Once again the order of days is essential: Day 6 can only follow Day 5. The disciple can only rule in the spiritual community if he has truly “died” to Christ, a condition easier to recognise than to describe. The disciple who has undergone the elevation of baptism, but not the later counterpart of death in the humbling waters beneath, is not well equipped to rule in God’s house.

Disciple’s Day 7: Perfection…

For this Day the disciple must certainly wait, for perfection comes at God’s provision and not with the disciple’s efforts. One can certainly appreciate the beauty of this earth, and bask resplendent in the joys that both the natural and spiritual creation have to offer now. In so doing we can grasp a cameo facsimile of the Kingdom’s glory, which is to be encouraged. The full experience of the bounty God’s Hand has prepared the disciple, however, must happily and excitedly wait. Nor do we advance the notion that we can extrapolate our highest joys of this present age to gain an accurate measure of the Kingdom’s joy. This is evident from a parallel argument: Paul rebukes those who postulated the physical form of the resurrected from regarding only the mortal frame:

How foolish! What you sow does not come to life unless it dies. When you sow, you do not plant the body that will be, but just a seed, perhaps of wheat or of something else… (I Cor. 15:36-37)

It is a futile, even misleading, exercise to attempt to predict the form of the plant from the physical characteristics of the seed. One could never look at an acorn, for example, and deduce the form (or the size!) of the oak tree that would subsequently appear! The acorn does not bear the slightest resemblance to the tree in either its size, constituents or complexity. Similarly, we regard only acorns (our mortal selves, with our finite, human minds), and God has promised that from the acorns that faithfully die in the soil of His love and goodness, some new thing will grow.

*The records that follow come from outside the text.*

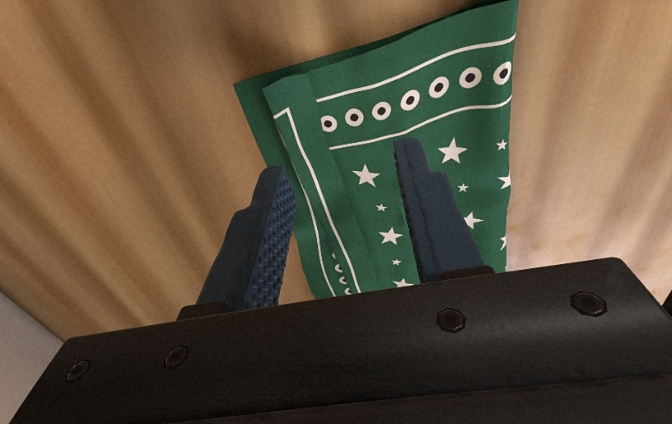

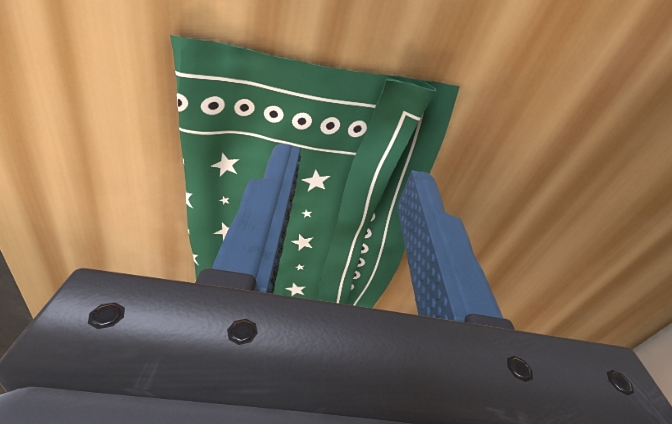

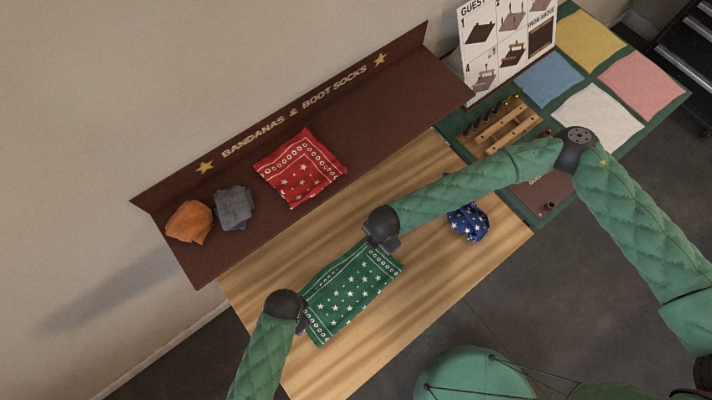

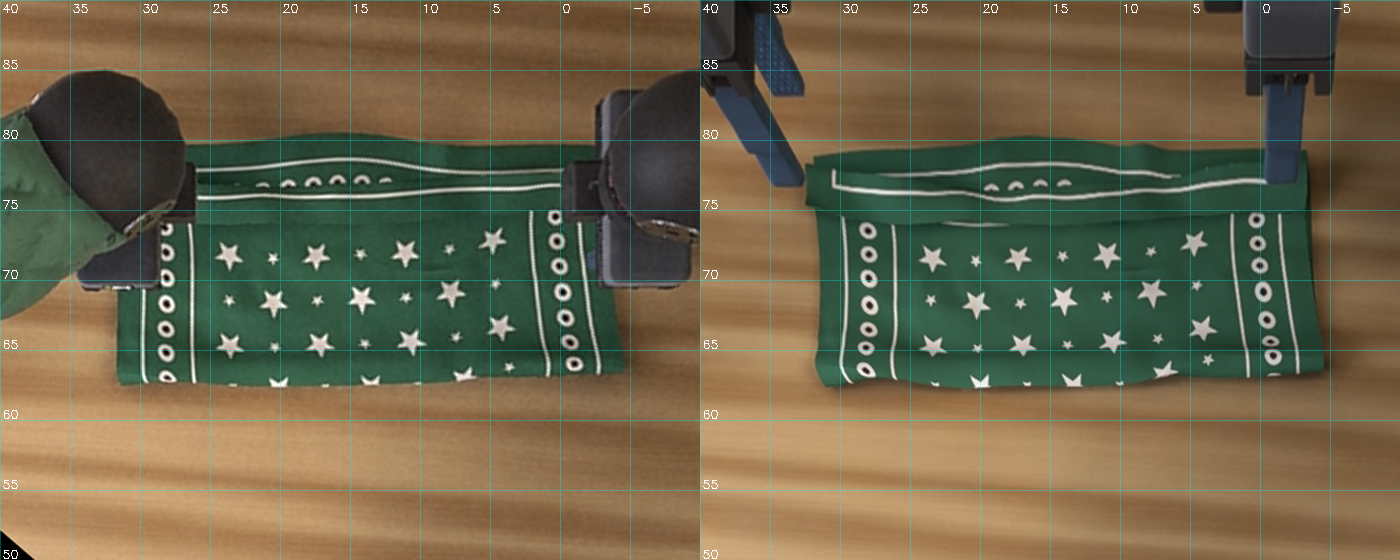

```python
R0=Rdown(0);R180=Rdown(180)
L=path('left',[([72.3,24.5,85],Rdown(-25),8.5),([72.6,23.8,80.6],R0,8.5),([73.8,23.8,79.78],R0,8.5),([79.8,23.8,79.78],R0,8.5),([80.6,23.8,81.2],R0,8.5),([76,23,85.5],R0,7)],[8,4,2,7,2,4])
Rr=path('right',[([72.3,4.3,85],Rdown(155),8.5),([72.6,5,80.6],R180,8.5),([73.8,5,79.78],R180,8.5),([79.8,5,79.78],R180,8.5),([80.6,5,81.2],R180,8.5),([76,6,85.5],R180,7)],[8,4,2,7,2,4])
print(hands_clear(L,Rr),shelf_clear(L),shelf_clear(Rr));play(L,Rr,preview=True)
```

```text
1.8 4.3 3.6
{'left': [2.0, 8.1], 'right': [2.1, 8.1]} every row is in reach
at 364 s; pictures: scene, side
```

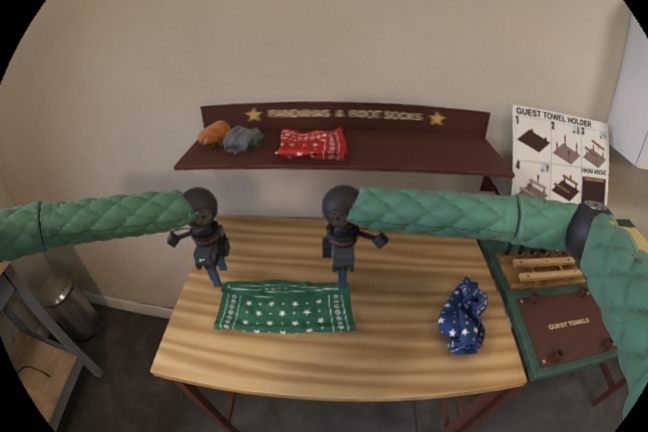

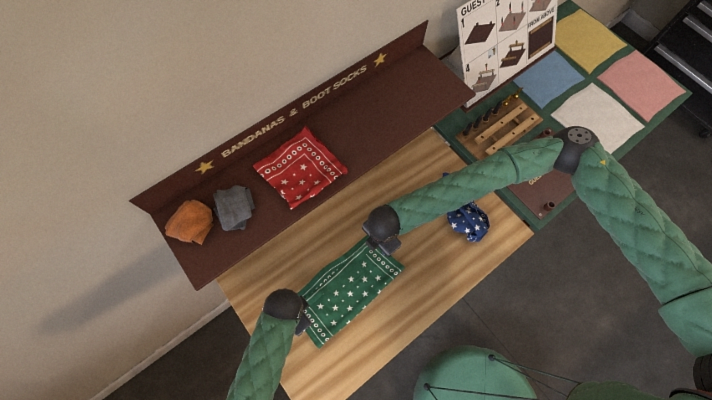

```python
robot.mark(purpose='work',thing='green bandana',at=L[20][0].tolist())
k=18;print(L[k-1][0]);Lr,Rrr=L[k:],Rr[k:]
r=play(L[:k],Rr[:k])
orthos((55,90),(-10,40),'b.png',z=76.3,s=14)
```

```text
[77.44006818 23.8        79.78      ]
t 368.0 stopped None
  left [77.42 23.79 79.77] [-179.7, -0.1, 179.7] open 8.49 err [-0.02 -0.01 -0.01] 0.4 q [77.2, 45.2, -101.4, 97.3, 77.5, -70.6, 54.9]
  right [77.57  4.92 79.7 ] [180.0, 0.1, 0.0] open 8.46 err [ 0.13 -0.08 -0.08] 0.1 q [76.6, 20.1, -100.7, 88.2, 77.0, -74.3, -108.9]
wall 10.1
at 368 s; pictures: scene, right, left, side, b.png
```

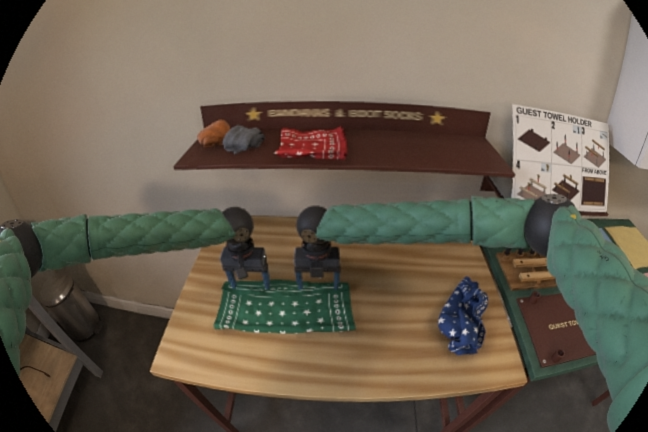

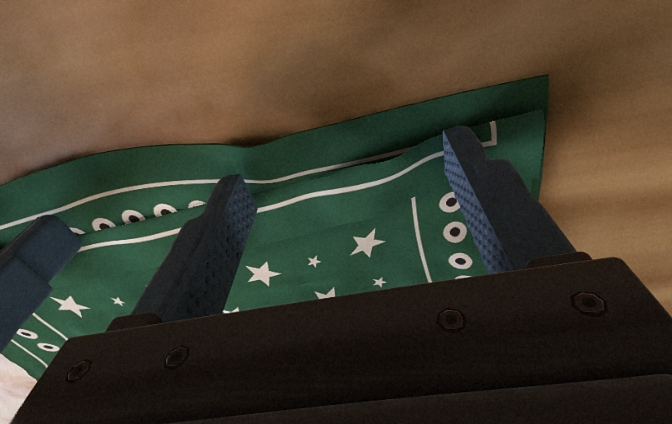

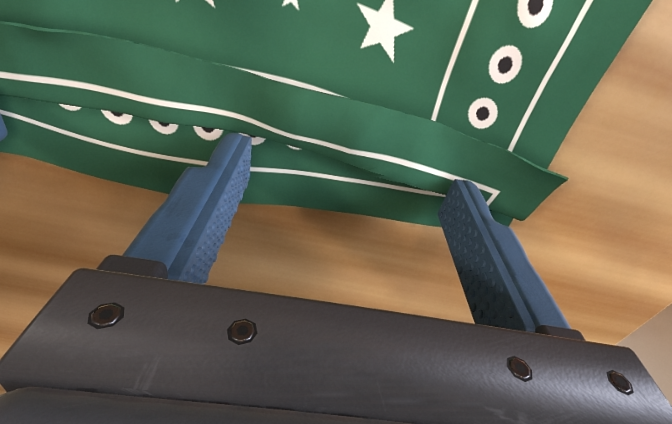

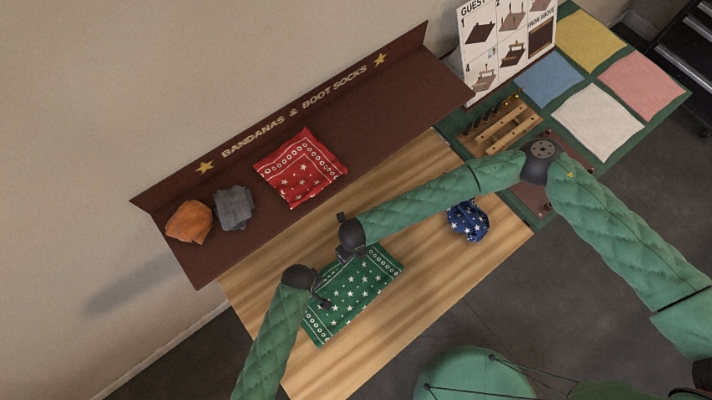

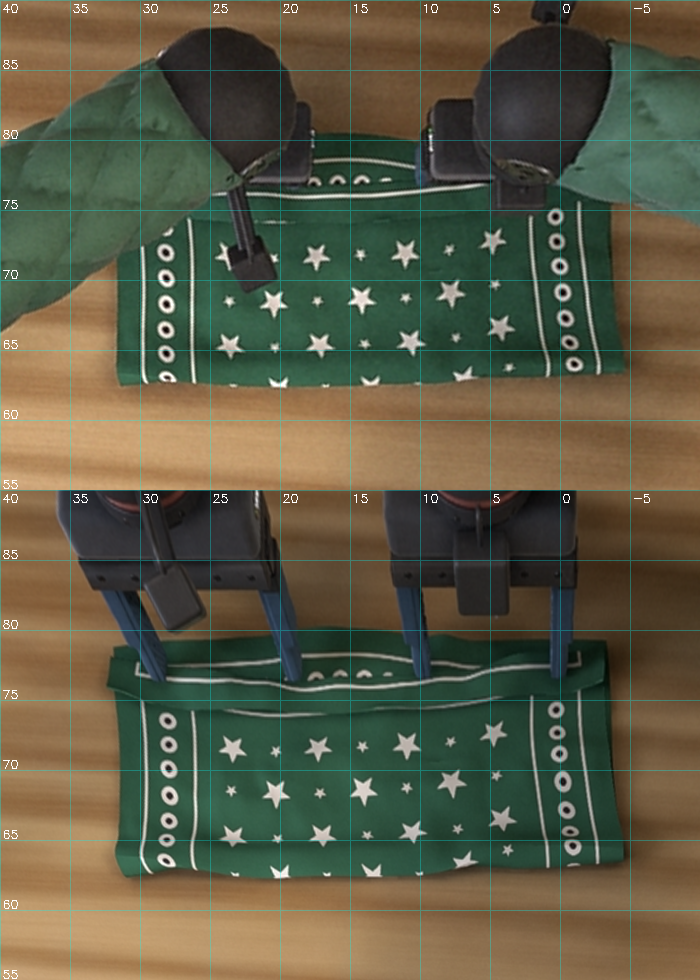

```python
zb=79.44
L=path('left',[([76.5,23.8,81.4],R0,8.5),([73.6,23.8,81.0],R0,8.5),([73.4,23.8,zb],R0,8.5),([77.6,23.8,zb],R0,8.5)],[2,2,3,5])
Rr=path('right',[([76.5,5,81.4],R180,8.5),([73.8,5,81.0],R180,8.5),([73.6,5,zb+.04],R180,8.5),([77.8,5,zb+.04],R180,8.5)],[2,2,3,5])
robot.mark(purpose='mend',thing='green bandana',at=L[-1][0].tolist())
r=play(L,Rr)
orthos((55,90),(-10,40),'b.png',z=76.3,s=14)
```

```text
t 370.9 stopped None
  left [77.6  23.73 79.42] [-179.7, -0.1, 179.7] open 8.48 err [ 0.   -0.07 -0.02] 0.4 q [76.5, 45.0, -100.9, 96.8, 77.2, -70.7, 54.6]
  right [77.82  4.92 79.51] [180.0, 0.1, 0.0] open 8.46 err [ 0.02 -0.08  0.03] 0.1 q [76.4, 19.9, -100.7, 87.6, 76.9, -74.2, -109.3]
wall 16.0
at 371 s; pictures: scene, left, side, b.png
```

But we can no more hope to deduce or extrapolate what form that final joy will take than we could deduce the size and shape of an oak tree from seeing only the acorn.

…and beyond

Then the end will come, when he hands over the kingdom to God the Father… When he has done this, then the Son himself will be made subject to him who put everything under him, so that God may be all in all (I Cor. 15:24-29).

Finally, the ultimate completion: God is all, and in all. We shall not pretend to have an explicit understanding of what that means but we shall look toward it in all hope and joyful expectation!

What more need we say? May God be praised in all those good things He has planned for us.